Find out about key areas of our commodity markets regulation, including recognised bodies, warehousing, market abuse and actions we take.
Recognised Bodies
Recognised Bodies are exempt under the Financial Services and Markets Act 2000 (FSMA) from the requirement to obtain authorisation provided they remain within the boundaries of their exemption.
Recognised Investment Exchanges (RIEs) are one type of Recognised Body. RIEs are subject to the Recognition Requirements set out in secondary legislation, which is supplemented by our guidance within the FCA Handbook in the REC sourcebook.
The three RIEs that offer trading in commodity derivatives are a primary focus of our interaction with the commodity markets:
- ICE Futures Europe
- LIFFE
- London Metal Exchange (LME)
RIEs are considered front-line regulators of the markets they operate. They have each taken various steps to enhance market oversight since the introduction of the Markets in Financial Instruments Directive (MiFID) in 2007.
Warehousing
The operation of warehouses licensed by RIEs is not a regulated activity. However, we have a formal interest in warehousing because of the role it plays in ensuring that those RIE derivatives contracts that incorporate warehouse arrangements are anchored to the price of the underlying product and have effective settlement arrangements.
RIEs have a contractual relationship with the warehouses and have terms and conditions by which the warehouses must abide.
Multilateral trading facilities
MiFID introduced the regulatory classification of Multilateral Trading Facilities (MTFs), which granted specific permission to investment firms or market operators to facilitate multilateral deals in investments on a trading venue.
This regime closely follows the existing FSA domestic regime for Alternative Trading Systems (ATSs). MTFs are subject to the FCA Handbook provisions for MTFs, which are set out in MAR 5.
Regulating market participants
MiFID firms active in the commodity derivative markets are subject to MiFID in the same way as other investment firms.
The exception is that MiFID firms whose main business consists exclusively of providing investment services or activities in relation to commodity derivatives (and that meet certain other conditions) can be exempted from certain capital requirements under the Capital Requirements Directive.
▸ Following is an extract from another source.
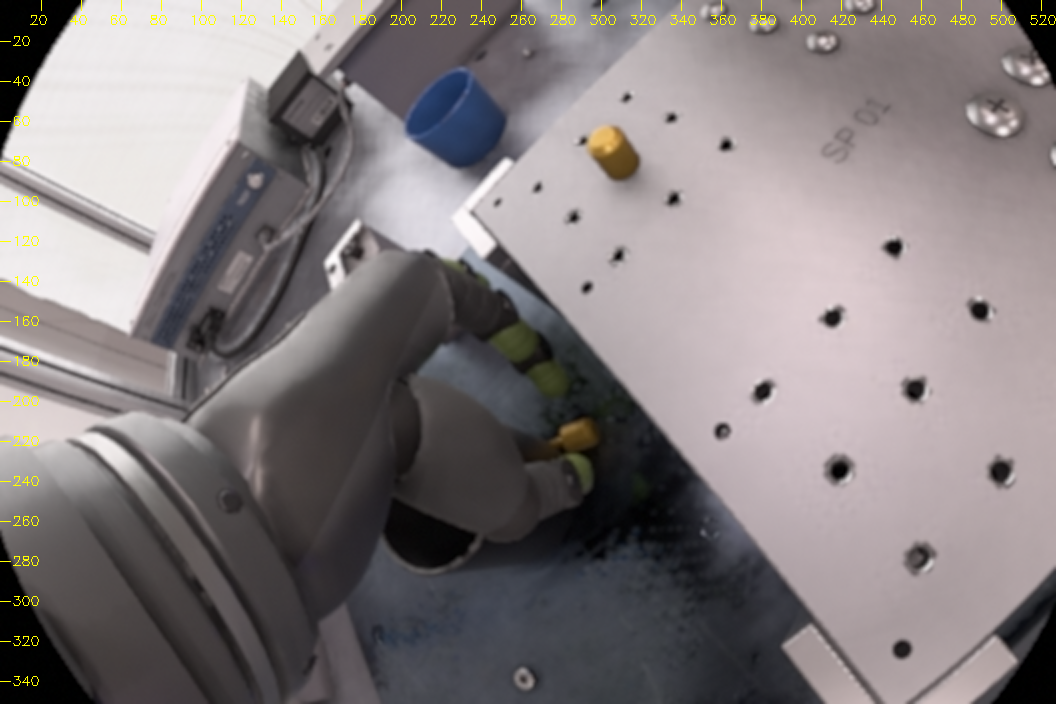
This exemption is due to expire at the end of 2017.
We have bespoke arrangements for supervising specialist firms in the commodity markets, particularly energy market participants (EMPs) and oil market participants (OMPs). These arrangements are concessions to the full firm supervision regime and focus on the prudential treatment of firms.
Our conduct of business requirements still apply, subject to certain derogations if the firm is not a MiFID firm.
Market abuse
The FSA published its Code of Market Conduct (the Code) in 2001. The scope of the Code was linked to ‘qualifying investments admitted to trading on a prescribed market’, which from the outset included all RIEs, including those which offered trading in commodity derivatives.
Since the implementation of MiFID in 2007, commodities RIEs have been treated as Regulated Markets, which in turn brought them under the scope of the Market Abuse Directive (MAD).
We concluded our first enforcement action in commodities as the FCA in 2013.
We previously took enforcement action as the FSA on several occasions in relation to commodity market behaviour.